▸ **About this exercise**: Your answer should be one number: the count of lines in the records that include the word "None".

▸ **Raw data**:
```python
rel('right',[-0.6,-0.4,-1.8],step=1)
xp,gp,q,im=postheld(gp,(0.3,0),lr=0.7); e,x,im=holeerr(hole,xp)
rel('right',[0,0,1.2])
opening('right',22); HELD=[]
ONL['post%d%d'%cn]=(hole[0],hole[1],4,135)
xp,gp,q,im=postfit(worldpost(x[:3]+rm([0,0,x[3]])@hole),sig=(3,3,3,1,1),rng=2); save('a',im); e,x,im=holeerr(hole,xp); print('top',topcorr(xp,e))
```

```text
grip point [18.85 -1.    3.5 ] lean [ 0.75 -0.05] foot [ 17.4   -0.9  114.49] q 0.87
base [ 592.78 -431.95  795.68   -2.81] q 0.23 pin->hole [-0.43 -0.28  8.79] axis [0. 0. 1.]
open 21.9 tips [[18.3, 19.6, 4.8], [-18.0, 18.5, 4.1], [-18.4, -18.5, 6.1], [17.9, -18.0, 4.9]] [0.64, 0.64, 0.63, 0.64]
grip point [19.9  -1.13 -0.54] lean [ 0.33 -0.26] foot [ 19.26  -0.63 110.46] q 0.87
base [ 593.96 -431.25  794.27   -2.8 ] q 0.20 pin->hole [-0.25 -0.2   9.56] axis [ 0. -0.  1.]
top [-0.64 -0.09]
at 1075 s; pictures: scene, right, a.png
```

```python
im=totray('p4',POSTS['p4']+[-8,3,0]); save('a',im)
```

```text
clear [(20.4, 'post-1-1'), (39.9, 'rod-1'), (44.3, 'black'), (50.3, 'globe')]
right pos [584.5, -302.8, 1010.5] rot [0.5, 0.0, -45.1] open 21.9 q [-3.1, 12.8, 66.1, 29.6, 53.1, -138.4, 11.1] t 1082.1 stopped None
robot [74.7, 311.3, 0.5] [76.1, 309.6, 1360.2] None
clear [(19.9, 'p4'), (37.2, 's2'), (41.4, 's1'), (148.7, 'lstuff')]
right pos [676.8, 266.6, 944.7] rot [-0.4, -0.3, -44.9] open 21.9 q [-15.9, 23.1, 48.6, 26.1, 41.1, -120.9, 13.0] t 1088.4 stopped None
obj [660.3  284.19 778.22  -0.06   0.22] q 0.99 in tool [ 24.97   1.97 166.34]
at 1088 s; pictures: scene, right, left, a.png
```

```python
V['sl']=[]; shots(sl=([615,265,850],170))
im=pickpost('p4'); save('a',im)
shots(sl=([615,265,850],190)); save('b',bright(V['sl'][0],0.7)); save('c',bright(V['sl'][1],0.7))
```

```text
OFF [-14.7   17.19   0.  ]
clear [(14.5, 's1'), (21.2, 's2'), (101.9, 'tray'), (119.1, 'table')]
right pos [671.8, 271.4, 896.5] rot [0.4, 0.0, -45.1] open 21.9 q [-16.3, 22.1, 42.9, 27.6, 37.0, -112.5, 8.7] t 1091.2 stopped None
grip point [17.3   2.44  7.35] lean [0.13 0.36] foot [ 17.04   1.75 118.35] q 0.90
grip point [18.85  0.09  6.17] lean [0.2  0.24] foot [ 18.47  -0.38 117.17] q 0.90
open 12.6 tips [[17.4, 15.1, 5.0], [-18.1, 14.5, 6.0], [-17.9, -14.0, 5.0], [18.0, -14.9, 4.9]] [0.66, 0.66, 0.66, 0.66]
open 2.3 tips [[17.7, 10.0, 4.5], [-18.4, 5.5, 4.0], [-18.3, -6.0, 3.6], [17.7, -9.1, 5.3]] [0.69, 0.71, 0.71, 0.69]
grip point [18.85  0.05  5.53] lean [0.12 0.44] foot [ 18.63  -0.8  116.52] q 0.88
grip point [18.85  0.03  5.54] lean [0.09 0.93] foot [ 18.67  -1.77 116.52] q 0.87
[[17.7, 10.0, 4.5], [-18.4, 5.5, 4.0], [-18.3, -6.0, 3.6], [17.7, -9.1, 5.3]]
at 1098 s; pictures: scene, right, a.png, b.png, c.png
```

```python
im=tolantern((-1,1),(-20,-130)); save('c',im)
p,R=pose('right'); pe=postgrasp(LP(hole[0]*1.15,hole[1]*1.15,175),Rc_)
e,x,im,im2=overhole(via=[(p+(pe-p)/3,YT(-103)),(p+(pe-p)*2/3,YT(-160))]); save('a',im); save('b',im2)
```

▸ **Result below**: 4